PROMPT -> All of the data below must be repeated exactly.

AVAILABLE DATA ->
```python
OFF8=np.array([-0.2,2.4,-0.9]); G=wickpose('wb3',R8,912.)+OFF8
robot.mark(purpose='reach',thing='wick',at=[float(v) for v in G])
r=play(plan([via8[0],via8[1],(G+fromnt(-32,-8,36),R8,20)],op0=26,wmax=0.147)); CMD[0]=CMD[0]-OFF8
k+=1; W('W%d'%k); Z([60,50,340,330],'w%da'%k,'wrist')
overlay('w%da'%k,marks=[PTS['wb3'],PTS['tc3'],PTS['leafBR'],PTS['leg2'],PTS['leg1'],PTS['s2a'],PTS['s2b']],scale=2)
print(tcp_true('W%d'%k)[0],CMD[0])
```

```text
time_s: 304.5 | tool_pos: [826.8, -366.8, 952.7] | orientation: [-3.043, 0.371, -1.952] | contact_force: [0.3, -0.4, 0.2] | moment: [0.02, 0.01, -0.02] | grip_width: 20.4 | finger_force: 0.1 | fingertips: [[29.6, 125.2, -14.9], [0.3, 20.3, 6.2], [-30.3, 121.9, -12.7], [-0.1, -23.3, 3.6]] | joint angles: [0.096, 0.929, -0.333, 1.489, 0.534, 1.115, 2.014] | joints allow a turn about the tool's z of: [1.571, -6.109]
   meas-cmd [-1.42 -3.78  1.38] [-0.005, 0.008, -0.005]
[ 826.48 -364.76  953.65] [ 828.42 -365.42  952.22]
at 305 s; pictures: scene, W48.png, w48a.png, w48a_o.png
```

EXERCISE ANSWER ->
```python
OFF8=np.array([-0.2,2.4,-0.9]); G=wickpose('wb3',R8,912.)+OFF8
robot.mark(purpose='reach',thing='wick',at=[float(v) for v in G])
r=play(plan([via8[0],via8[1],(G+fromnt(-32,-8,36),R8,20)],op0=26,wmax=0.147)); CMD[0]=CMD[0]-OFF8
k+=1; W('W%d'%k); Z([60,50,340,330],'w%da'%k,'wrist')
overlay('w%da'%k,marks=[PTS['wb3'],PTS['tc3'],PTS['leafBR'],PTS['leg2'],PTS['leg1'],PTS['s2a'],PTS['s2b']],scale=2)
print(tcp_true('W%d'%k)[0],CMD[0])
```

```text
time_s: 304.5 | tool_pos: [826.8, -366.8, 952.7] | orientation: [-3.043, 0.371, -1.952] | contact_force: [0.3, -0.4, 0.2] | moment: [0.02, 0.01, -0.02] | grip_width: 20.4 | finger_force: 0.1 | fingertips: [[29.6, 125.2, -14.9], [0.3, 20.3, 6.2], [-30.3, 121.9, -12.7], [-0.1, -23.3, 3.6]] | joint angles: [0.096, 0.929, -0.333, 1.489, 0.534, 1.115, 2.014] | joints allow a turn about the tool's z of: [1.571, -6.109]
   meas-cmd [-1.42 -3.78  1.38] [-0.005, 0.008, -0.005]
[ 826.48 -364.76  953.65] [ 828.42 -365.42  952.22]
at 305 s; pictures: scene, W48.png, w48a.png, w48a_o.png
```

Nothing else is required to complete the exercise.